I made sure to read the one I had purchased for me which covered all of the questions children might ask when they hear this news. Oddly enough, his first question was the title of the book, "Can I still kiss you?". Of course, that question was followed by a lecture about washing my hands more and covering my mouth when people sneeze. (Note to self, teach him to cover his own mouth...later.) Washing my hands more?? He doesn't know that if I did that any more, I'd be treated for Obsessive-Compulsive Disorder. So, I had to explain that this is a different kind of "sick". It went better than I thought. I decided to just save the book for later. I couldn't possibly read it without crying and making things worse. I thought I'd know it when I needed it. That night was last night...

Something happened last night that I have been trying to avoid since my surgery. I've been very careful to make sure it didn't, but it did anyway. Brayden saw my scars. I guess I had only thought about making sure there was no way for him to see me in the shower or while getting dressed.

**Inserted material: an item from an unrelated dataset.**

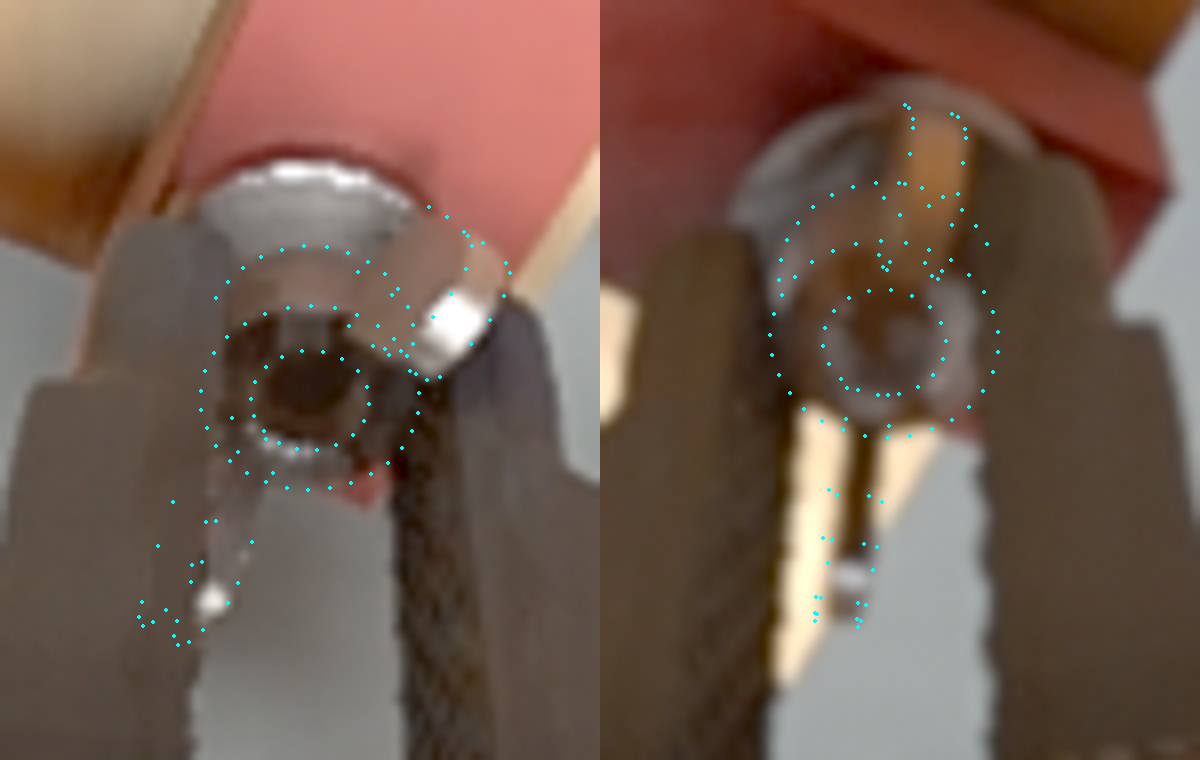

I never counted on him jerking down the neckline of my scooped-neck PJ's at prayer time to have a look. But then, why wouldn't he? We look at his boo-boo's all of the time. He's proud of them! Why wouldn't I be the same? It happened so fast, I could do nothing about it.

It shocked him. I was terrified, not sure how to react. I saw the fear on his face when he asked, "Why did they cut you that way?" So, I calmly explained that they had to cut me to get the cancer out. "Is it all out?" he asked. I told him we think so. "Will they fix it?" Yes my dear, they're going to fix it. Relief washed over his face. "Then why do you still have your hair?" He needed to put the pieces together. I grabbed book #2. This was the time. We read through it together for the first time and he seemed satisfied. Prayer time with kisses and it was over.

This morning he awoke just like he does everyday. Happy to be here, happy to be loved, and not worried about my cancer. Turns out the fear of telling far outweighed the trauma it caused. He's got a couple new dates on his mind, September 25 and October 3. Not exactly things to look forward to, but they are what they are. And we're going to get through this together.